You can use either bias frames or flat-darks to calibrate your flat frames — but not both. If your camera has amp glow, flat-darks are preferred.
Do We Stack Calibration Frames Too?#
Yes — and it’s a crucial part of the workflow.
Each type of calibration frame is usually taken many times per session:
15–25 darks
15–25 flats (per filter)
50–100 bias frames
Instead of using each one individually, we combine (stack) them into “master frames”:
A master bias
A master dark (for a specific exposure, gain, and temperature)
A master flat (for each filter)
Optionally, a master flat-dark
These master frames are then used to correct all your light images from the same session.
Do I Do This Every Time?#
Generally, yes — for each observing session or setup, you’ll need matching master frames. That means:
If you change your filter, you need a new master flat
If you change your exposure time, you need a new master dark
If you change your camera temperature, you may need new darks and flats
If your optical setup changes (rotator, camera orientation, etc.), you’ll want new flats
Some amateur astronomers build a library of master calibration frames for their setup — as long as the conditions match, those masters can be reused.
Why Sorting Is Essential#
If you give your files clear names and organize them by type, most software (like ASTAP, Prism, Siril, etc.) can:
Automatically detect which frames are which (light, dark, flat, etc.)
Match them by filter, exposure, and temperature
Stack only the correct images together
Apply the right calibration frames during preprocessing
Without this, the software might:
Fail to calibrate at all
Use the wrong calibration frames (causing bad corrections)
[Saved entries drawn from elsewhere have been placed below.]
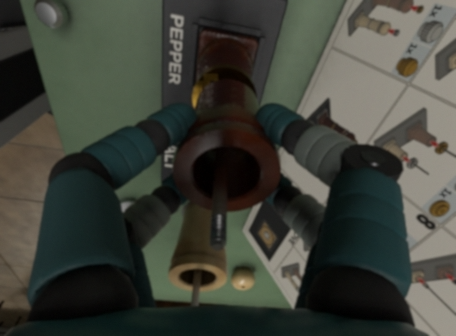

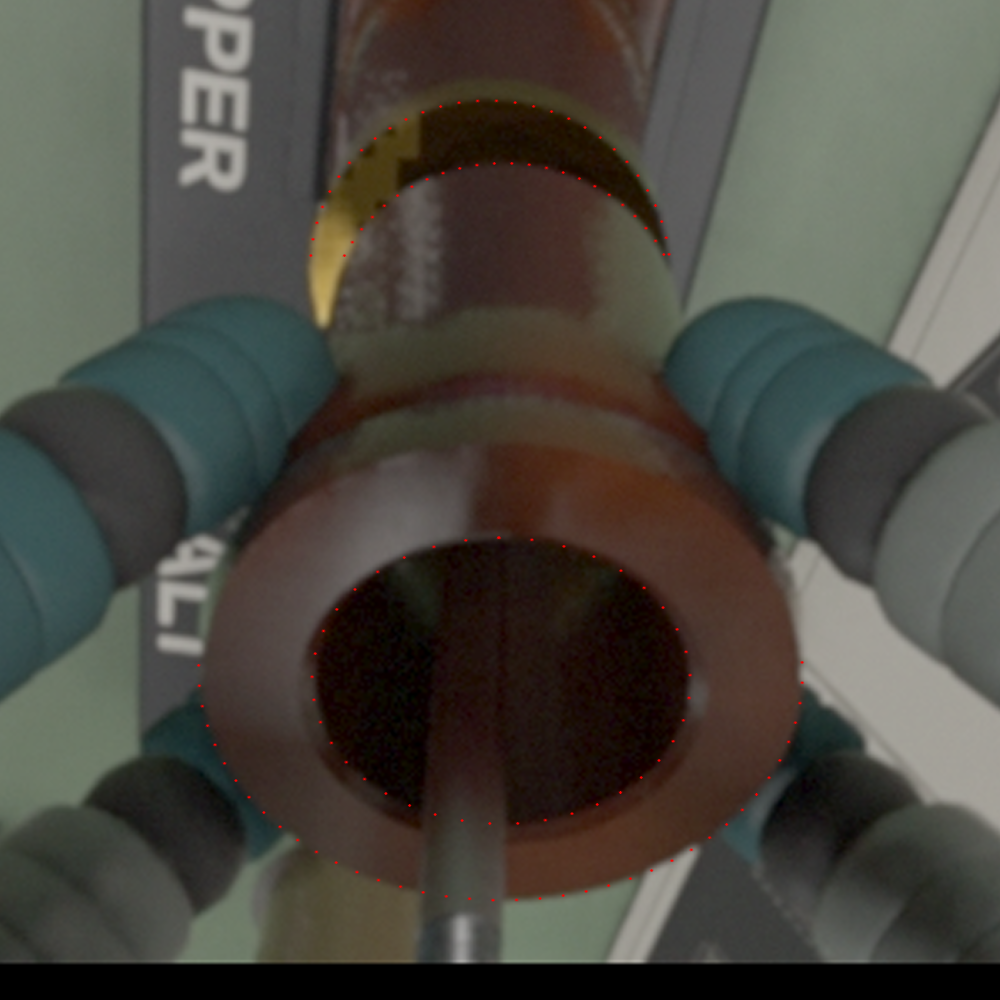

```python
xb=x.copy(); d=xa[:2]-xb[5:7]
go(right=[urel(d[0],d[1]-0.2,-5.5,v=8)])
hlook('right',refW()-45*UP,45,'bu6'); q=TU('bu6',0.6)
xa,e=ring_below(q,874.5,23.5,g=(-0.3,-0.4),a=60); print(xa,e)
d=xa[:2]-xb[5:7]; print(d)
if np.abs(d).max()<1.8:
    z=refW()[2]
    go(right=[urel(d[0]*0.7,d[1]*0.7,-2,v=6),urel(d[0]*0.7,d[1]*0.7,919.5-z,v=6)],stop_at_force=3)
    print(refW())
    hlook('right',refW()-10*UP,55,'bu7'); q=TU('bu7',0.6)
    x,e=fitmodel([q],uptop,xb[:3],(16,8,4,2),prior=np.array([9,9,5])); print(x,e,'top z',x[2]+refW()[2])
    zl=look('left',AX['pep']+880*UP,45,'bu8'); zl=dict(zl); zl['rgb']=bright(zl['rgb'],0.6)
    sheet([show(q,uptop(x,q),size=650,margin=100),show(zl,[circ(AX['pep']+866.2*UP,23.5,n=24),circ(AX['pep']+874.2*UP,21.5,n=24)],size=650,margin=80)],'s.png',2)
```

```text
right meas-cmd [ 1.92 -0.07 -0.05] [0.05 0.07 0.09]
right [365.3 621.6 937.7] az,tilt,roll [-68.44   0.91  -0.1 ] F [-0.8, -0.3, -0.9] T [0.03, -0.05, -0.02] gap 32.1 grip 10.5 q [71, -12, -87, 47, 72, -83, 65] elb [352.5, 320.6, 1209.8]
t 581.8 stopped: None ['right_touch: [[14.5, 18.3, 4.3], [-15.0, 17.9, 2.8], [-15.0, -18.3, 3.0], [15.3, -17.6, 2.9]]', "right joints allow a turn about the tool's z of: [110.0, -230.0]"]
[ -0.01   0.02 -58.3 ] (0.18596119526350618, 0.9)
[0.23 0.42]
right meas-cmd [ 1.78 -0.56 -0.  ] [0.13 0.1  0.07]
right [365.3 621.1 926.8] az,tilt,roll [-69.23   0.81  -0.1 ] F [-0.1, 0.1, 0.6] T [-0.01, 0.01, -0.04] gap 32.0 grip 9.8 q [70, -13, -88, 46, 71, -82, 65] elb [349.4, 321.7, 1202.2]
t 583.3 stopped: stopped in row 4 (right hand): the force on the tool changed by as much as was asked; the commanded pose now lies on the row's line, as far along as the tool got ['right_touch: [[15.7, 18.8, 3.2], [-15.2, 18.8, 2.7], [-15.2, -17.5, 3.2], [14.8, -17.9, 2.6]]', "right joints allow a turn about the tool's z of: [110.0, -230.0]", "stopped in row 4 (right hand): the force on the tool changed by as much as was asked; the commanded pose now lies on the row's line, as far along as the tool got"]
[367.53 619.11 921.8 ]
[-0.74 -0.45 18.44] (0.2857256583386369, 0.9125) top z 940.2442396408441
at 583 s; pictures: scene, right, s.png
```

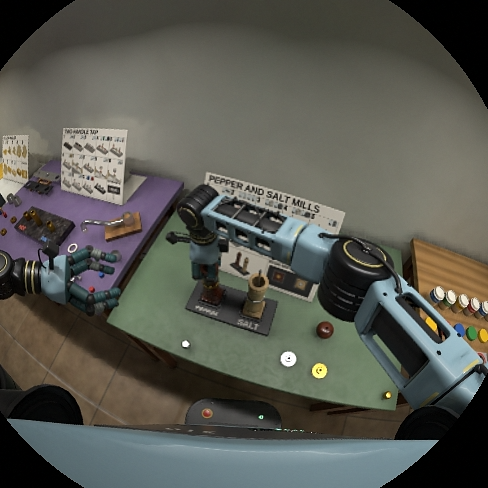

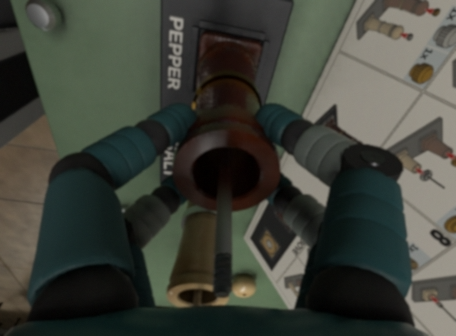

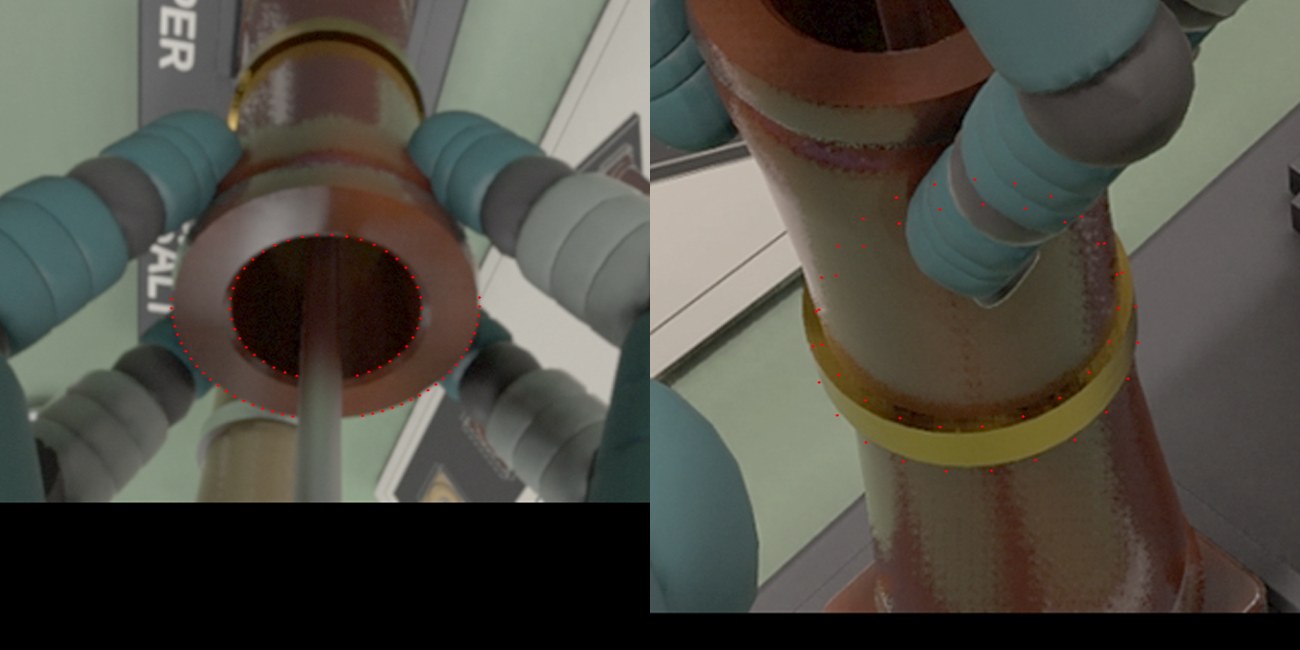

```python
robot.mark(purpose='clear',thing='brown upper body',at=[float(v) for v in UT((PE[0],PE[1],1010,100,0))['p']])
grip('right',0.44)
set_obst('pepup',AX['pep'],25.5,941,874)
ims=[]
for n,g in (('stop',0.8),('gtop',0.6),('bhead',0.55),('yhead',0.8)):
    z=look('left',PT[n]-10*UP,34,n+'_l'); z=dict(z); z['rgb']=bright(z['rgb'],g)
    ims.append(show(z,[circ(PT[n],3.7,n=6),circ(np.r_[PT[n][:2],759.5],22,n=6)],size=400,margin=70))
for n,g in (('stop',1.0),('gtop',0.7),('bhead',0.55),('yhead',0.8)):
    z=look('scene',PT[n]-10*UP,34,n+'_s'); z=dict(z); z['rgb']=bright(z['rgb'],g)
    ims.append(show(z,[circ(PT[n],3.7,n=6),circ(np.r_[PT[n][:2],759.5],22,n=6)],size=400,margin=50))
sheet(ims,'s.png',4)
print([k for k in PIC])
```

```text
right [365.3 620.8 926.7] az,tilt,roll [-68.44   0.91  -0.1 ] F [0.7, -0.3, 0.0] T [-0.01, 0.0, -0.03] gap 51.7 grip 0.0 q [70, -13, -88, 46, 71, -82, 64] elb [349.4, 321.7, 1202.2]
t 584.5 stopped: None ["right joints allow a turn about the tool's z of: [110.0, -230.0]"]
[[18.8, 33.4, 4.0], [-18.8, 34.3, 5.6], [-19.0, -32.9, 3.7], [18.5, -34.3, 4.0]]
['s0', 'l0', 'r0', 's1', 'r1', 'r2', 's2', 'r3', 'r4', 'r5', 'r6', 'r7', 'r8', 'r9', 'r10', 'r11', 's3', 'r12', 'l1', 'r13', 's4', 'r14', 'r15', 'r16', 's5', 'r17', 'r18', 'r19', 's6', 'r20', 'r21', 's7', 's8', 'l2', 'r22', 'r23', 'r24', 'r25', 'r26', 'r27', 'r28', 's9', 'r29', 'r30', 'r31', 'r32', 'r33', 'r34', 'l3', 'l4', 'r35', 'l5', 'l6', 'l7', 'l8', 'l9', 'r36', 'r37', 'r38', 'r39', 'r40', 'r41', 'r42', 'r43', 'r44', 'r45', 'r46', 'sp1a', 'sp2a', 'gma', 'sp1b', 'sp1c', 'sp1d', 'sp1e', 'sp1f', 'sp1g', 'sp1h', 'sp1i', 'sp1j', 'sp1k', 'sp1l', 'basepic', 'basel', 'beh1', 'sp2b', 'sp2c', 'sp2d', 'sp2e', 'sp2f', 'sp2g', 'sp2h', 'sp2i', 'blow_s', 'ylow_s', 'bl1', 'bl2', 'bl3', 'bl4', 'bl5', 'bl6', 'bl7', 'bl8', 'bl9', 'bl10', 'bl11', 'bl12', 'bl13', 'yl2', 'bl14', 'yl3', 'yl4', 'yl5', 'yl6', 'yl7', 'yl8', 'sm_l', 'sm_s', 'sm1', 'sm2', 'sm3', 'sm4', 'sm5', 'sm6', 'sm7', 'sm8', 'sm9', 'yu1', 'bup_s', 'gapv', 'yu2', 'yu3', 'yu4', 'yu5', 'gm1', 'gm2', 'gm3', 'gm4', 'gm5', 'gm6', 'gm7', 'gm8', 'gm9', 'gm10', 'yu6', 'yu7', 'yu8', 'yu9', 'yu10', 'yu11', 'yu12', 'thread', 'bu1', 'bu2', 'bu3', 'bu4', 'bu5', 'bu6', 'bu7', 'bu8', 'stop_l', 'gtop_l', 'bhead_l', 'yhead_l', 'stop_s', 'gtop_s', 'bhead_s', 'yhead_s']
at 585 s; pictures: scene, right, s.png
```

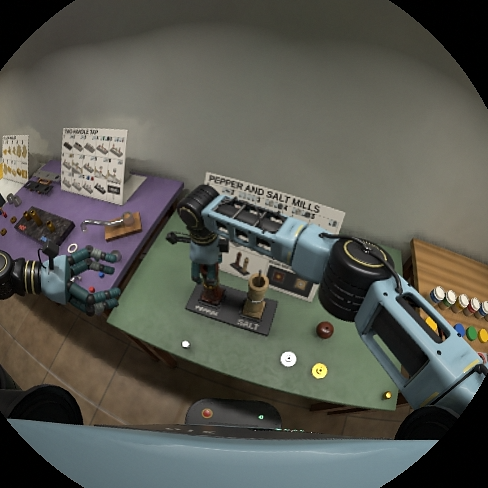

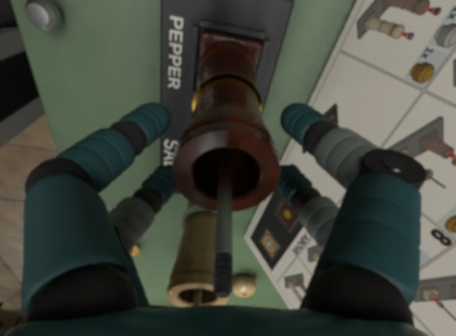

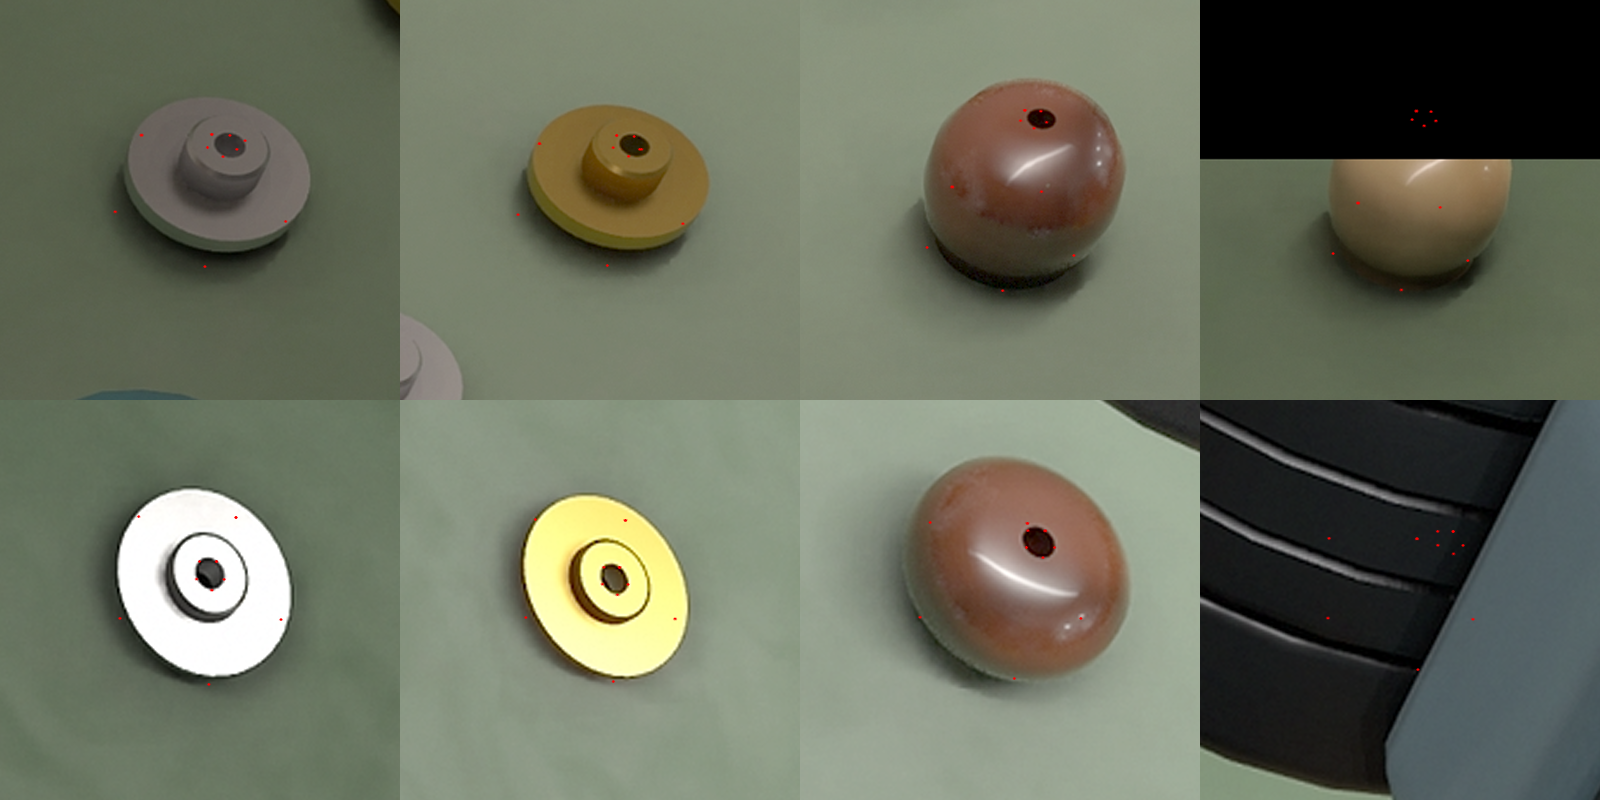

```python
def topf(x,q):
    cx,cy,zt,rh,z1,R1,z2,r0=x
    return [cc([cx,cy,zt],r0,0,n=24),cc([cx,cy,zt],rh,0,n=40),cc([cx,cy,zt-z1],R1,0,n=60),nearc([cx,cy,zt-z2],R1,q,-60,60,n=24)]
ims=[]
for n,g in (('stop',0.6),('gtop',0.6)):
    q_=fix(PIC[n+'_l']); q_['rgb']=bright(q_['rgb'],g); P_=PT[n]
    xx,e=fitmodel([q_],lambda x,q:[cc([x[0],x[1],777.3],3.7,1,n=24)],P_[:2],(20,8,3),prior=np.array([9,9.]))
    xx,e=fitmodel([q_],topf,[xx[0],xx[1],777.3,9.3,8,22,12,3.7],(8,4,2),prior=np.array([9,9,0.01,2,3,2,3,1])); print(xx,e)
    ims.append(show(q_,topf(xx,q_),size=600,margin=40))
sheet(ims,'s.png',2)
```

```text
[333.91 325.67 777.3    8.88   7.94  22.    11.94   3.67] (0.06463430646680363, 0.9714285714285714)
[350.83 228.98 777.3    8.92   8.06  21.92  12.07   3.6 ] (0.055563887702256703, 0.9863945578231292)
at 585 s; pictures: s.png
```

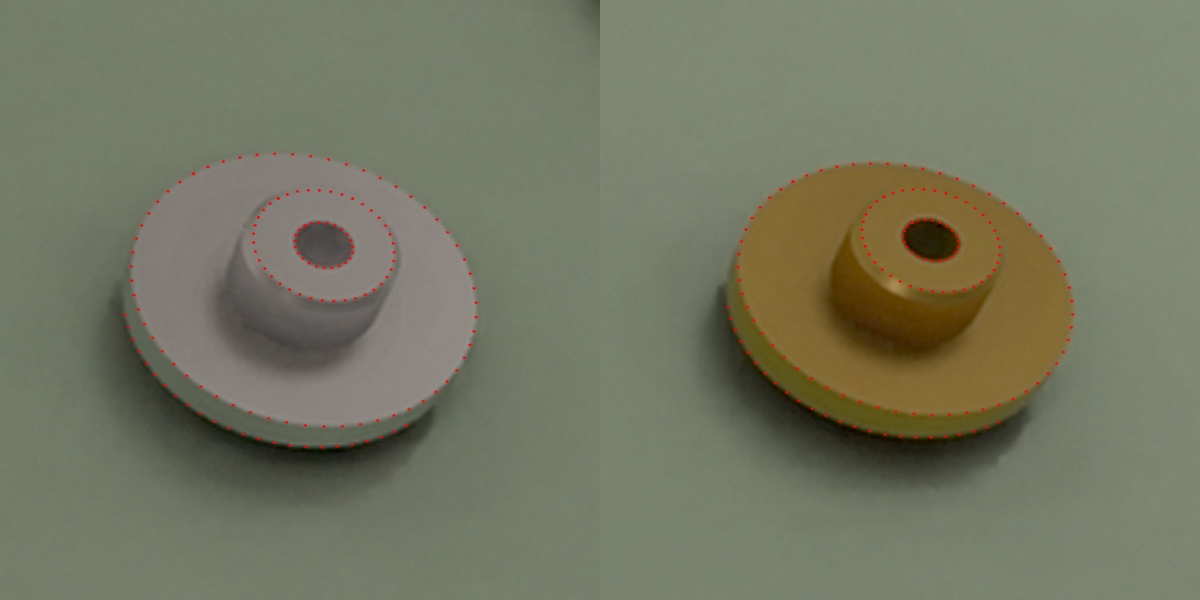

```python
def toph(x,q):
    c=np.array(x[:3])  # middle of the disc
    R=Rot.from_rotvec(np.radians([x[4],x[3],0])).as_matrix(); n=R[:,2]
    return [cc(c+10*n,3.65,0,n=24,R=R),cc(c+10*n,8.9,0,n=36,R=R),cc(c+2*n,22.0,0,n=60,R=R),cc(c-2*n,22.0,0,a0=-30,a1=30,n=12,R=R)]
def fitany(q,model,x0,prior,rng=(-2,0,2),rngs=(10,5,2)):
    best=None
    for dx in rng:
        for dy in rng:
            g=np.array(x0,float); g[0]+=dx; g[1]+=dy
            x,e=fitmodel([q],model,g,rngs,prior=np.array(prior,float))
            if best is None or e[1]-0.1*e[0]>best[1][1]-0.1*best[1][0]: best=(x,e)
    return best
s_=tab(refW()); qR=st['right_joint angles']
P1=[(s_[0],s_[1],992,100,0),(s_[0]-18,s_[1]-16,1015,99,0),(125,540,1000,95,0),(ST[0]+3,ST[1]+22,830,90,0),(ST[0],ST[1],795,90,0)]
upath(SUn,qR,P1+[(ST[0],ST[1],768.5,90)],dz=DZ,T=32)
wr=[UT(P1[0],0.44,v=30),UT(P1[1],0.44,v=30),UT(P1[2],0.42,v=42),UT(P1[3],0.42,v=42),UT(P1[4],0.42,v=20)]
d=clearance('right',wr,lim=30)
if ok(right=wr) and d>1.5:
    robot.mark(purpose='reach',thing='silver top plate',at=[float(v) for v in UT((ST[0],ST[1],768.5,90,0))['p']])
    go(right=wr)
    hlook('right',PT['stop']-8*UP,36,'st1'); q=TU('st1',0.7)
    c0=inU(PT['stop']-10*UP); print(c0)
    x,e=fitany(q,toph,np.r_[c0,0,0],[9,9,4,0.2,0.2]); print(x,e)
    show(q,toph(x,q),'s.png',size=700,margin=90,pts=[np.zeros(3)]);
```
Require you to sort everything manually
Summary#
Calibration only works when it’s accurate — and accuracy comes from matching your light images with the right correction frames.
That’s why:
We take multiple calibration frames and stack them into master frames
We sort and label all files clearly
We process each light image using the corresponding master dark, flat, and bias
This turns messy raw data into clean, calibrated images!